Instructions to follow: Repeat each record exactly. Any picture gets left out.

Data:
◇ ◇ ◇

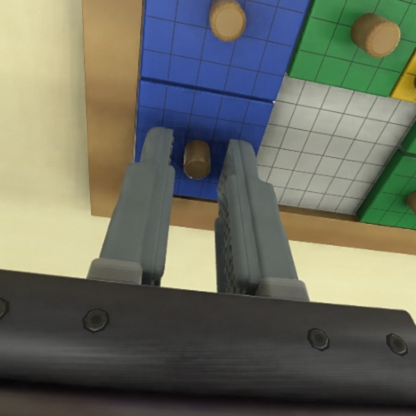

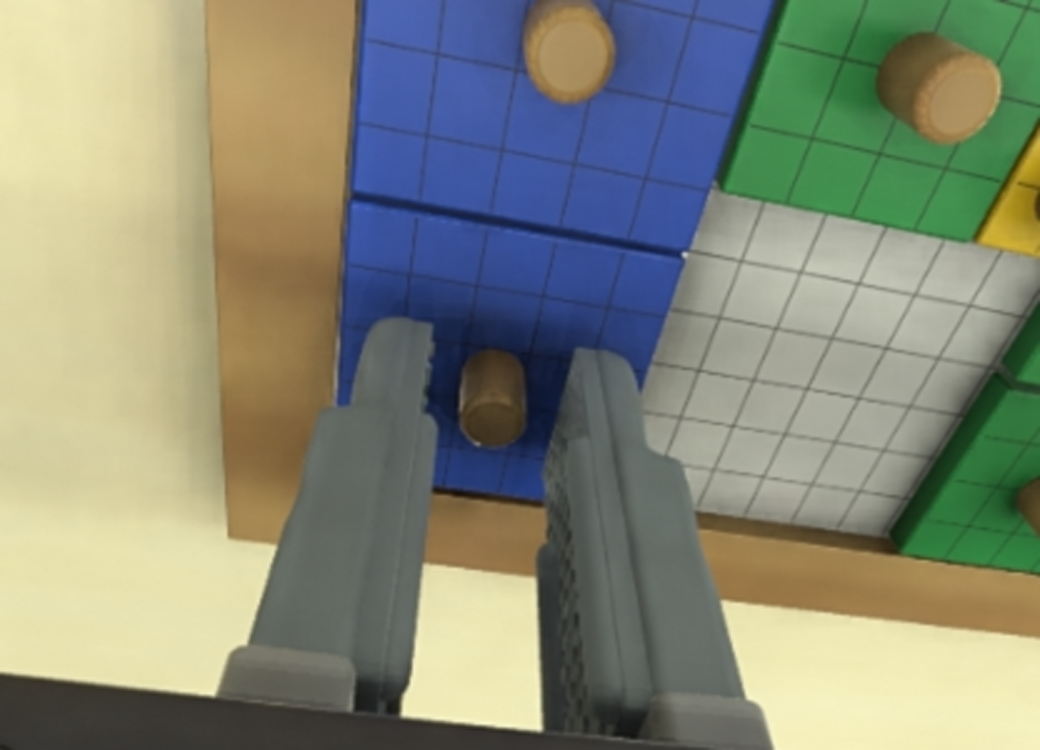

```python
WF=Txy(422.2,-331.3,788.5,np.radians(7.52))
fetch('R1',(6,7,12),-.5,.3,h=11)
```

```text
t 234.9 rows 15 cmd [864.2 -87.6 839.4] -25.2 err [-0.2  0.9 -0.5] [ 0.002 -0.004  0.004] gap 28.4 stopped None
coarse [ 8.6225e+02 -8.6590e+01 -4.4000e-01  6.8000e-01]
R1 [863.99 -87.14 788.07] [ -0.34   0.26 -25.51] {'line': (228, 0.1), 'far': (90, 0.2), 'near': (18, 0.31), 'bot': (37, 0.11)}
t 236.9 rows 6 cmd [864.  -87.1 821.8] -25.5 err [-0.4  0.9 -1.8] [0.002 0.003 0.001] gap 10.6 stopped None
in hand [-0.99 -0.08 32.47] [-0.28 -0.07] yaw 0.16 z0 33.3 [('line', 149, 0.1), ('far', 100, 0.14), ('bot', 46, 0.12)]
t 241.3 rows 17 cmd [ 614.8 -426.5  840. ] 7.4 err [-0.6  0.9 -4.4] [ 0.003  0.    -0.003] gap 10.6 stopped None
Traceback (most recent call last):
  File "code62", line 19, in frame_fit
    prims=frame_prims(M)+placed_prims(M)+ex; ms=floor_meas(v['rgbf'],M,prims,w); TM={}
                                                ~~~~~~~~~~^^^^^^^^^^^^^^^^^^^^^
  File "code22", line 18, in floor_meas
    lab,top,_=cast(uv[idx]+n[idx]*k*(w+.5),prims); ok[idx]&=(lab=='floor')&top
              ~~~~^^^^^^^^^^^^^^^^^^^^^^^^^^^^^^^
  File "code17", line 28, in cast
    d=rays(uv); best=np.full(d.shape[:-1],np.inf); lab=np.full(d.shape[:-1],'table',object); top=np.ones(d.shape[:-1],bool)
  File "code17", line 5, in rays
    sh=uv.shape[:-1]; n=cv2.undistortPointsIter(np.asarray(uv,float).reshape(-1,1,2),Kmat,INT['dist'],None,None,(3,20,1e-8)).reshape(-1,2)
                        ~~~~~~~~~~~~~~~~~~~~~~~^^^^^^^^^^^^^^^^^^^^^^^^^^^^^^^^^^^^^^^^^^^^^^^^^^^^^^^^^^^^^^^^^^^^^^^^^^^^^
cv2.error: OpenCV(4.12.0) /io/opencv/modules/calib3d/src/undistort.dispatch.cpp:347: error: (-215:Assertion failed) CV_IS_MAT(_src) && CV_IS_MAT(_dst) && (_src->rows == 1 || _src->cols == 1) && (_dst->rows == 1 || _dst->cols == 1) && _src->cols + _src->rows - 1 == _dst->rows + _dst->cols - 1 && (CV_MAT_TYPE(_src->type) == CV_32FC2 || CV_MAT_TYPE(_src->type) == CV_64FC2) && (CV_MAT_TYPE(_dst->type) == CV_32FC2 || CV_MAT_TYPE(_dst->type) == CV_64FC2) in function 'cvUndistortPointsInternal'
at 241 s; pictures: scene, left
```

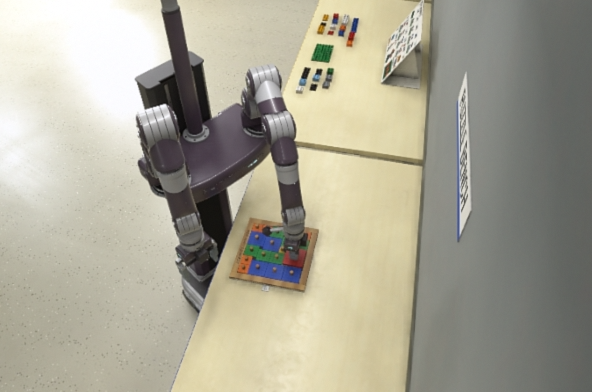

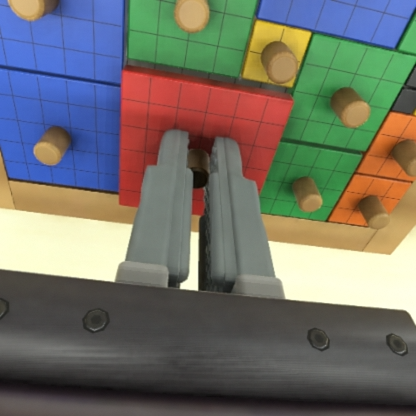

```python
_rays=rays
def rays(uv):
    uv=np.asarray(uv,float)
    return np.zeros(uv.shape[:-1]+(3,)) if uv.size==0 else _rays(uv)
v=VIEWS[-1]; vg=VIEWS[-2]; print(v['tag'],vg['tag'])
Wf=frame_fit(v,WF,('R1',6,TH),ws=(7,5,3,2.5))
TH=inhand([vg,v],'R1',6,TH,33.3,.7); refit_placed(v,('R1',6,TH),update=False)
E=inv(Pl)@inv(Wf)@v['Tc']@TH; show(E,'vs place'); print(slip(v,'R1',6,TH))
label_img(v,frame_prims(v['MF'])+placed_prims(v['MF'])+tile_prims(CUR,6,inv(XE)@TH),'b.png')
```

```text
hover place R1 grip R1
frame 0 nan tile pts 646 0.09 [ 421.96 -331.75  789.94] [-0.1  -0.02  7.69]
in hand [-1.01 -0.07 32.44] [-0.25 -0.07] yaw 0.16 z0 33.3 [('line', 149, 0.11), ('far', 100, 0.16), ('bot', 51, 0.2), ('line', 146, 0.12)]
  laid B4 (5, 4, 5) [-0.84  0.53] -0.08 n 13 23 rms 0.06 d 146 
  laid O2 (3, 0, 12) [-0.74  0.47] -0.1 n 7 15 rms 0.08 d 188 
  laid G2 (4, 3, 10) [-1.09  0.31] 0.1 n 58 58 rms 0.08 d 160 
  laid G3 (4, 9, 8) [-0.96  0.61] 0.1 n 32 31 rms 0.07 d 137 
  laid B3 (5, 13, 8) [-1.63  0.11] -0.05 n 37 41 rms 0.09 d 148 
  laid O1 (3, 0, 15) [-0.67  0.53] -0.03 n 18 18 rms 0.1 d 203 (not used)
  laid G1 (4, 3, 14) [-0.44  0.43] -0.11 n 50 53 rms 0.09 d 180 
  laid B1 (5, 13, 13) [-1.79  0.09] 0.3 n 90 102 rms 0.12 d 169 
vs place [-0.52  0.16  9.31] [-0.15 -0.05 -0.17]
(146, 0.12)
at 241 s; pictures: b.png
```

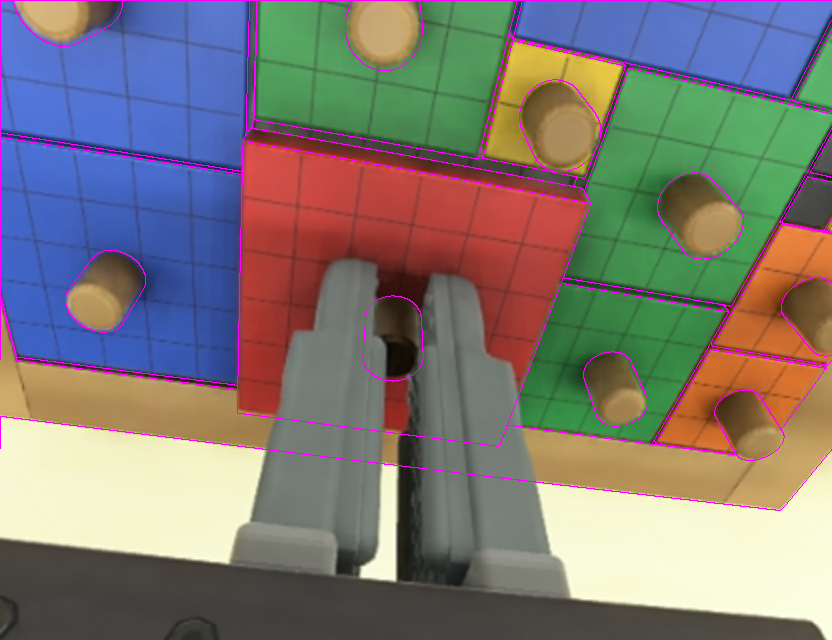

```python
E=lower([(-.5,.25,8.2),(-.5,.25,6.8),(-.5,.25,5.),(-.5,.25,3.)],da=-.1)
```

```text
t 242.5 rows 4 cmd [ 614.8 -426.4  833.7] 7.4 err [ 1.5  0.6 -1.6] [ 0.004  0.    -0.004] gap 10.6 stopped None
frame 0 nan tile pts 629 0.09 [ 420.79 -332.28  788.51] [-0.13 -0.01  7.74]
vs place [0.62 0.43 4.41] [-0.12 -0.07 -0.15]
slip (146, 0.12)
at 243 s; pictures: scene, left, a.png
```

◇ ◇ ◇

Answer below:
```python
WF=Txy(422.2,-331.3,788.5,np.radians(7.52))
fetch('R1',(6,7,12),-.5,.3,h=11)
```

```text
t 234.9 rows 15 cmd [864.2 -87.6 839.4] -25.2 err [-0.2  0.9 -0.5] [ 0.002 -0.004  0.004] gap 28.4 stopped None
coarse [ 8.6225e+02 -8.6590e+01 -4.4000e-01  6.8000e-01]
R1 [863.99 -87.14 788.07] [ -0.34   0.26 -25.51] {'line': (228, 0.1), 'far': (90, 0.2), 'near': (18, 0.31), 'bot': (37, 0.11)}
t 236.9 rows 6 cmd [864.  -87.1 821.8] -25.5 err [-0.4  0.9 -1.8] [0.002 0.003 0.001] gap 10.6 stopped None
in hand [-0.99 -0.08 32.47] [-0.28 -0.07] yaw 0.16 z0 33.3 [('line', 149, 0.1), ('far', 100, 0.14), ('bot', 46, 0.12)]
t 241.3 rows 17 cmd [ 614.8 -426.5  840. ] 7.4 err [-0.6  0.9 -4.4] [ 0.003  0.    -0.003] gap 10.6 stopped None
Traceback (most recent call last):
  File "code62", line 19, in frame_fit
    prims=frame_prims(M)+placed_prims(M)+ex; ms=floor_meas(v['rgbf'],M,prims,w); TM={}
                                                ~~~~~~~~~~^^^^^^^^^^^^^^^^^^^^^
  File "code22", line 18, in floor_meas
    lab,top,_=cast(uv[idx]+n[idx]*k*(w+.5),prims); ok[idx]&=(lab=='floor')&top
              ~~~~^^^^^^^^^^^^^^^^^^^^^^^^^^^^^^^
  File "code17", line 28, in cast
    d=rays(uv); best=np.full(d.shape[:-1],np.inf); lab=np.full(d.shape[:-1],'table',object); top=np.ones(d.shape[:-1],bool)
  File "code17", line 5, in rays
    sh=uv.shape[:-1]; n=cv2.undistortPointsIter(np.asarray(uv,float).reshape(-1,1,2),Kmat,INT['dist'],None,None,(3,20,1e-8)).reshape(-1,2)
                        ~~~~~~~~~~~~~~~~~~~~~~~^^^^^^^^^^^^^^^^^^^^^^^^^^^^^^^^^^^^^^^^^^^^^^^^^^^^^^^^^^^^^^^^^^^^^^^^^^^^^
cv2.error: OpenCV(4.12.0) /io/opencv/modules/calib3d/src/undistort.dispatch.cpp:347: error: (-215:Assertion failed) CV_IS_MAT(_src) && CV_IS_MAT(_dst) && (_src->rows == 1 || _src->cols == 1) && (_dst->rows == 1 || _dst->cols == 1) && _src->cols + _src->rows - 1 == _dst->rows + _dst->cols - 1 && (CV_MAT_TYPE(_src->type) == CV_32FC2 || CV_MAT_TYPE(_src->type) == CV_64FC2) && (CV_MAT_TYPE(_dst->type) == CV_32FC2 || CV_MAT_TYPE(_dst->type) == CV_64FC2) in function 'cvUndistortPointsInternal'
at 241 s; pictures: scene, left
```



```python
_rays=rays
def rays(uv):
    uv=np.asarray(uv,float)
    return np.zeros(uv.shape[:-1]+(3,)) if uv.size==0 else _rays(uv)
v=VIEWS[-1]; vg=VIEWS[-2]; print(v['tag'],vg['tag'])
Wf=frame_fit(v,WF,('R1',6,TH),ws=(7,5,3,2.5))
TH=inhand([vg,v],'R1',6,TH,33.3,.7); refit_placed(v,('R1',6,TH),update=False)
E=inv(Pl)@inv(Wf)@v['Tc']@TH; show(E,'vs place'); print(slip(v,'R1',6,TH))
label_img(v,frame_prims(v['MF'])+placed_prims(v['MF'])+tile_prims(CUR,6,inv(XE)@TH),'b.png')
```

```text
hover place R1 grip R1
frame 0 nan tile pts 646 0.09 [ 421.96 -331.75  789.94] [-0.1  -0.02  7.69]
in hand [-1.01 -0.07 32.44] [-0.25 -0.07] yaw 0.16 z0 33.3 [('line', 149, 0.11), ('far', 100, 0.16), ('bot', 51, 0.2), ('line', 146, 0.12)]
  laid B4 (5, 4, 5) [-0.84  0.53] -0.08 n 13 23 rms 0.06 d 146 
  laid O2 (3, 0, 12) [-0.74  0.47] -0.1 n 7 15 rms 0.08 d 188 
  laid G2 (4, 3, 10) [-1.09  0.31] 0.1 n 58 58 rms 0.08 d 160 
  laid G3 (4, 9, 8) [-0.96  0.61] 0.1 n 32 31 rms 0.07 d 137 
  laid B3 (5, 13, 8) [-1.63  0.11] -0.05 n 37 41 rms 0.09 d 148 
  laid O1 (3, 0, 15) [-0.67  0.53] -0.03 n 18 18 rms 0.1 d 203 (not used)
  laid G1 (4, 3, 14) [-0.44  0.43] -0.11 n 50 53 rms 0.09 d 180 
  laid B1 (5, 13, 13) [-1.79  0.09] 0.3 n 90 102 rms 0.12 d 169 
vs place [-0.52  0.16  9.31] [-0.15 -0.05 -0.17]
(146, 0.12)
at 241 s; pictures: b.png
```


```python
E=lower([(-.5,.25,8.2),(-.5,.25,6.8),(-.5,.25,5.),(-.5,.25,3.)],da=-.1)
```

```text
t 242.5 rows 4 cmd [ 614.8 -426.4  833.7] 7.4 err [ 1.5  0.6 -1.6] [ 0.004  0.    -0.004] gap 10.6 stopped None
frame 0 nan tile pts 629 0.09 [ 420.79 -332.28  788.51] [-0.13 -0.01  7.74]
vs place [0.62 0.43 4.41] [-0.12 -0.07 -0.15]
slip (146, 0.12)
at 243 s; pictures: scene, left, a.png
```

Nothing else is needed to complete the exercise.